Ahora, esta familia feliz se vería castigada. El padre, un caballero de la Orden de Malta; la madre, una persona que comulgaba a diario con Cristo; y su hijo sería el asesino del papa. «Qué traición —pensó Yabril—. Pobre Romeo, vas a pasar una semana muy mala cuando sea yo el que te traicione.»
Romeo conocía con exactitud todo el plan, a excepción del giro final añadido por Yabril.
—Es como en el ajedrez —había dicho Romeo—. Jaque al rey, jaque al rey, y jaque mate. Hermoso.

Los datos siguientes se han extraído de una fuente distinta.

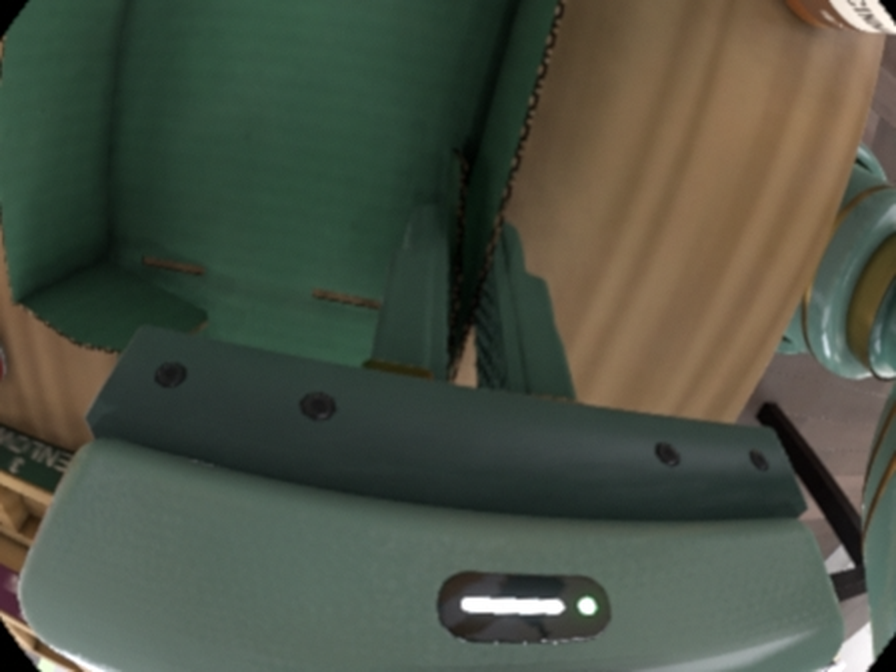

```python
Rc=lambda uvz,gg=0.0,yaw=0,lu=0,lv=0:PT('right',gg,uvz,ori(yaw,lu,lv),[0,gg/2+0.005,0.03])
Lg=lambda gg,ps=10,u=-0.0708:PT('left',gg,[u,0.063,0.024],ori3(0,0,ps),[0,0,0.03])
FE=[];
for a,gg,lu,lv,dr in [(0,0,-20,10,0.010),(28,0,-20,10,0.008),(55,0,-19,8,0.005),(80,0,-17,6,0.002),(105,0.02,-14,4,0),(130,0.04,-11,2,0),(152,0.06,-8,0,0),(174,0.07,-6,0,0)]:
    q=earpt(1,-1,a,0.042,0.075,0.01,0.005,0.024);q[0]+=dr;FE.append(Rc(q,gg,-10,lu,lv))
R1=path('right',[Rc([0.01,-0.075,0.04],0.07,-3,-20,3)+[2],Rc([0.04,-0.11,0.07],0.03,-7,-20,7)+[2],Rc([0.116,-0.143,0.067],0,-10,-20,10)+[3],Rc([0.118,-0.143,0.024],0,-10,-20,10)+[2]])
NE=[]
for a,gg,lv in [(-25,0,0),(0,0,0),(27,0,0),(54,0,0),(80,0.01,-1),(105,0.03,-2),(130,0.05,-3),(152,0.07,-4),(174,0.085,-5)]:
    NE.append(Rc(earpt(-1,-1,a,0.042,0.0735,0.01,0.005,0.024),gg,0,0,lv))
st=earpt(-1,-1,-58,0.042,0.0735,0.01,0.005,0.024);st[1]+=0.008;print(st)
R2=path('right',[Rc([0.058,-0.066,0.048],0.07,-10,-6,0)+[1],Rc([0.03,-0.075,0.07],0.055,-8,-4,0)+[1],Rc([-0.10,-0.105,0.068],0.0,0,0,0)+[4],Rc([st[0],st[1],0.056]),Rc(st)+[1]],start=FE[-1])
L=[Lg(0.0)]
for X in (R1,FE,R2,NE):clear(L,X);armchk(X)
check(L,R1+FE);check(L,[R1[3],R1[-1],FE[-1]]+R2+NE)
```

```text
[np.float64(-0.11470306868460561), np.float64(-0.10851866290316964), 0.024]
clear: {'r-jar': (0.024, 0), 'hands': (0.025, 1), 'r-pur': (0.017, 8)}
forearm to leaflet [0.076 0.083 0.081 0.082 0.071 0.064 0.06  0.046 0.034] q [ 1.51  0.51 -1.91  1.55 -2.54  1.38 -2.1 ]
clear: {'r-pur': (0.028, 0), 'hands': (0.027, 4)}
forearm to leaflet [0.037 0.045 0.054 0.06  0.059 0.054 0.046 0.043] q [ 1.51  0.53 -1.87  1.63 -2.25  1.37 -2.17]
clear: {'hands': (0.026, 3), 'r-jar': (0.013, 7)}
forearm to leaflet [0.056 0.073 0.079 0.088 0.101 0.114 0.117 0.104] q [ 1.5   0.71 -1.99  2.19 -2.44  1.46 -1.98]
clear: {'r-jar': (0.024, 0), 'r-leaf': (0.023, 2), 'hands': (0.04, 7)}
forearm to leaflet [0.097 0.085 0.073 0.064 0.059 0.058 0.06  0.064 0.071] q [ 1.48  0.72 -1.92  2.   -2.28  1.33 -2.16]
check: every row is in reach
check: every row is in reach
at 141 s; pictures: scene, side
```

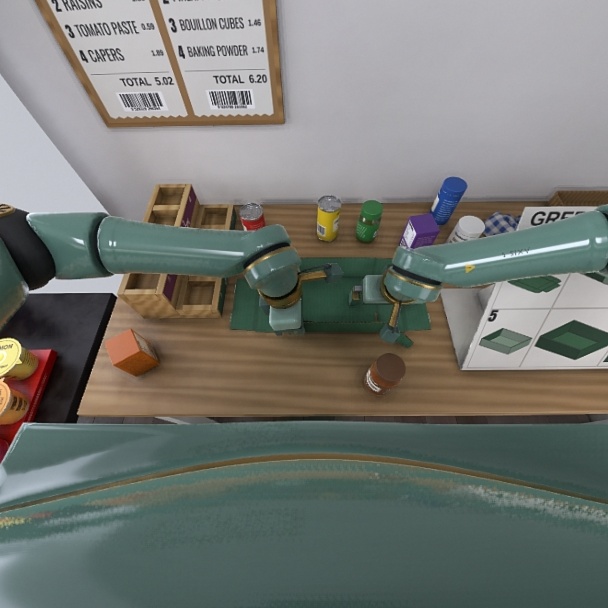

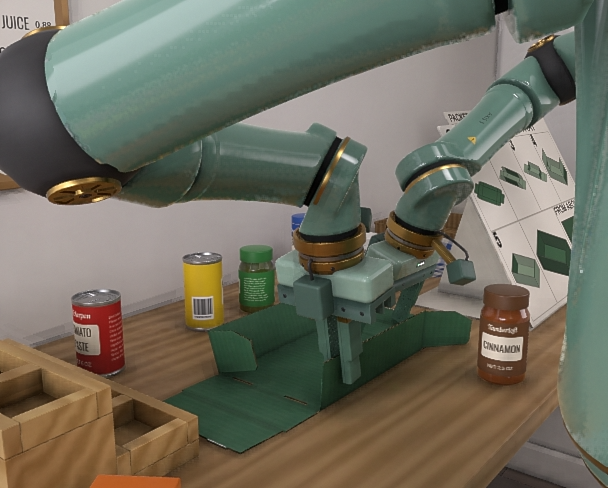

Yabril miró su reloj; sería dentro de otros quince minutos. La camioneta avanzaba a velocidad moderada por la autopista que conducía al aeropuerto.
Era hora de empezar. Reunió las armas y granadas de su equipo y las metió todas en una maleta. Cuando la camioneta se detuvo delante de la terminal del aeropuerto, Yabril fue el primero en bajar. Luego, la camioneta se alejó, y los demás bajaron en otro lugar. Yabril caminó con lentitud por la terminal, llevando la maleta, buscando con la mirada a la policía secreta de seguridad. Poco antes del puesto de control, se desvió hacia una floristería y tienda de regalos. Por detrás de la puerta, colgado de una chaveta, había un cartel de letras rojas y verdes que decía: «Cerrado». Aquel cartel indicaba que era seguro entrar allí sin que lo hicieran los clientes.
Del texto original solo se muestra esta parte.